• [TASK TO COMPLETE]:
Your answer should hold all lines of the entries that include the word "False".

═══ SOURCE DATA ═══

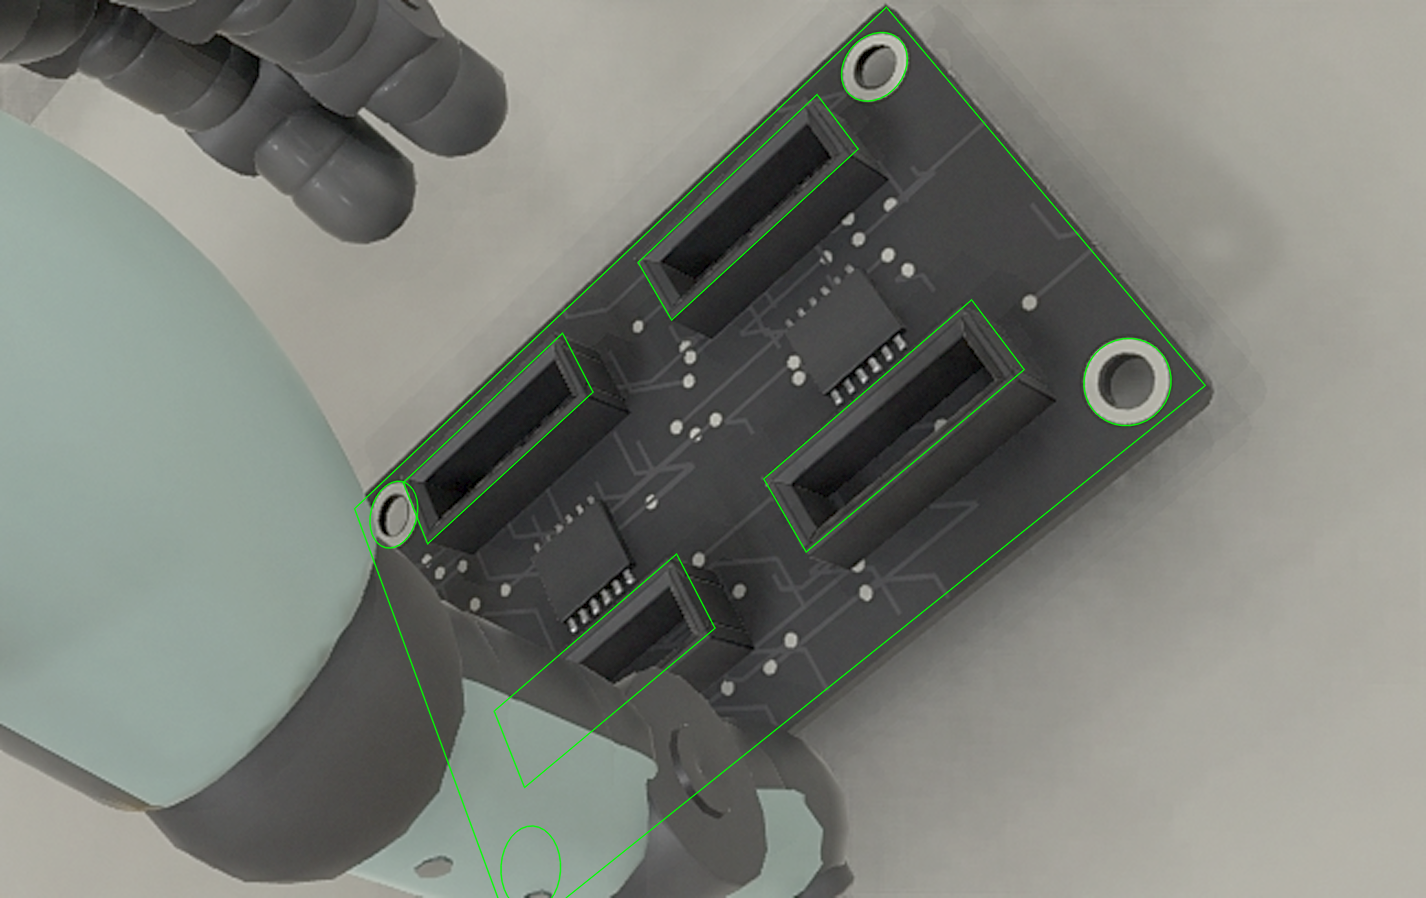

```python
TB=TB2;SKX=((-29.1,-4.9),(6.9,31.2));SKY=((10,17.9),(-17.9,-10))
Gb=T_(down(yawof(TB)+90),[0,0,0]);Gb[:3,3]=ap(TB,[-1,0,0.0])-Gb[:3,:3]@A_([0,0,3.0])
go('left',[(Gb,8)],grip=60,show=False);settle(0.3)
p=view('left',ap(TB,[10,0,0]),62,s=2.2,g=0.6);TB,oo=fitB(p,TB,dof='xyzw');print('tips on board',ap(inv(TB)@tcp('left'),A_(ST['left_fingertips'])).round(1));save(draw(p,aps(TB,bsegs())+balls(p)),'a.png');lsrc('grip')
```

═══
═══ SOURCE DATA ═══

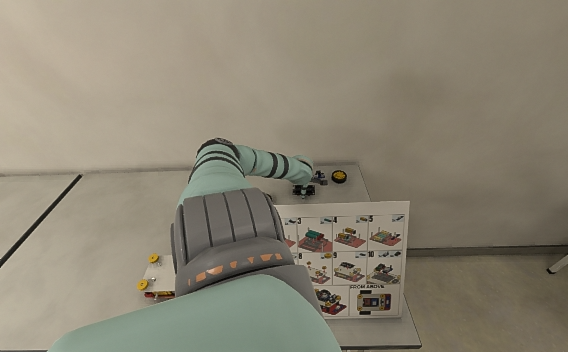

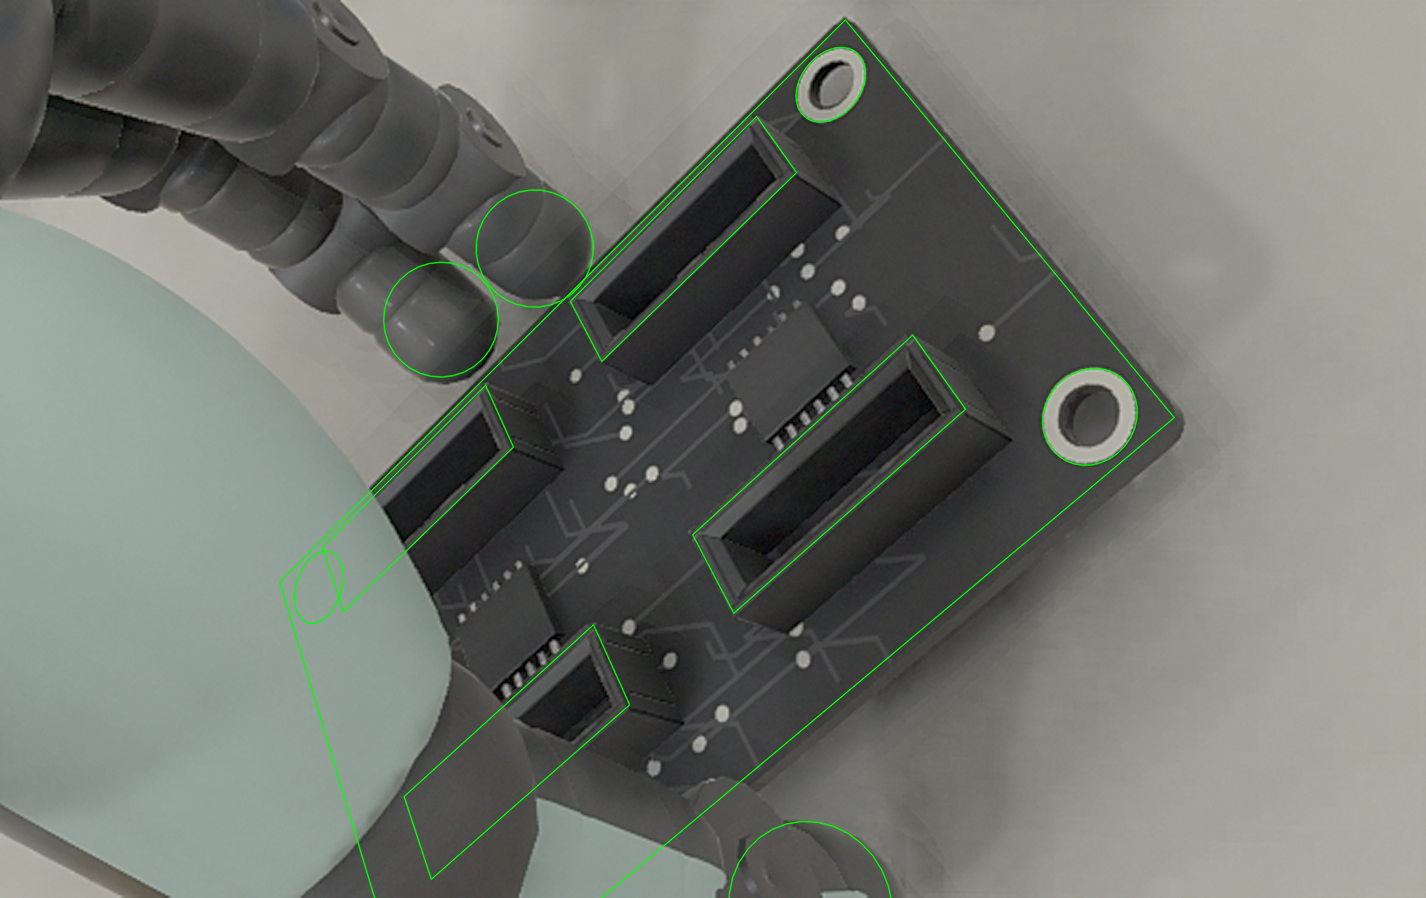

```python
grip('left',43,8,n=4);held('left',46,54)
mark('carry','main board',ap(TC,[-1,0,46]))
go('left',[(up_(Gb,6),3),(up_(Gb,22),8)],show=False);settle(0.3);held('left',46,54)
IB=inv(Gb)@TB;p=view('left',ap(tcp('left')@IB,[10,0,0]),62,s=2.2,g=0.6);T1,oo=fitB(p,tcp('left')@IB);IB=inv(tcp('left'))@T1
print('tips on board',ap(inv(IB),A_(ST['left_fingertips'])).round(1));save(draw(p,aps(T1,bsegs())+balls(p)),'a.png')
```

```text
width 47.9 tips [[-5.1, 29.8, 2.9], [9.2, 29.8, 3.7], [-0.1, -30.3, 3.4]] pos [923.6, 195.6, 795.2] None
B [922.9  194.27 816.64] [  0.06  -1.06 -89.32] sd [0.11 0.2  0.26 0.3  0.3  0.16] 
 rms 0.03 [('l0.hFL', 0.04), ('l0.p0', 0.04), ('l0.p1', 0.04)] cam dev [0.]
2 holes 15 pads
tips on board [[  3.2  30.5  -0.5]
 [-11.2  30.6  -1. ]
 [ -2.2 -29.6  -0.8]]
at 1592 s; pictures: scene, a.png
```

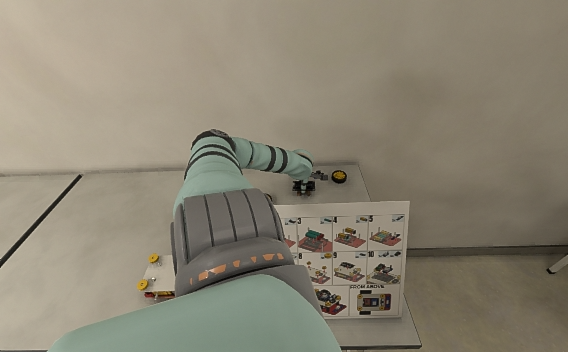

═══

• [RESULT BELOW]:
go('left',[(Gb,8)],grip=60,show=False);settle(0.3)
go('left',[(up_(Gb,6),3),(up_(Gb,22),8)],show=False);settle(0.3);held('left',46,54)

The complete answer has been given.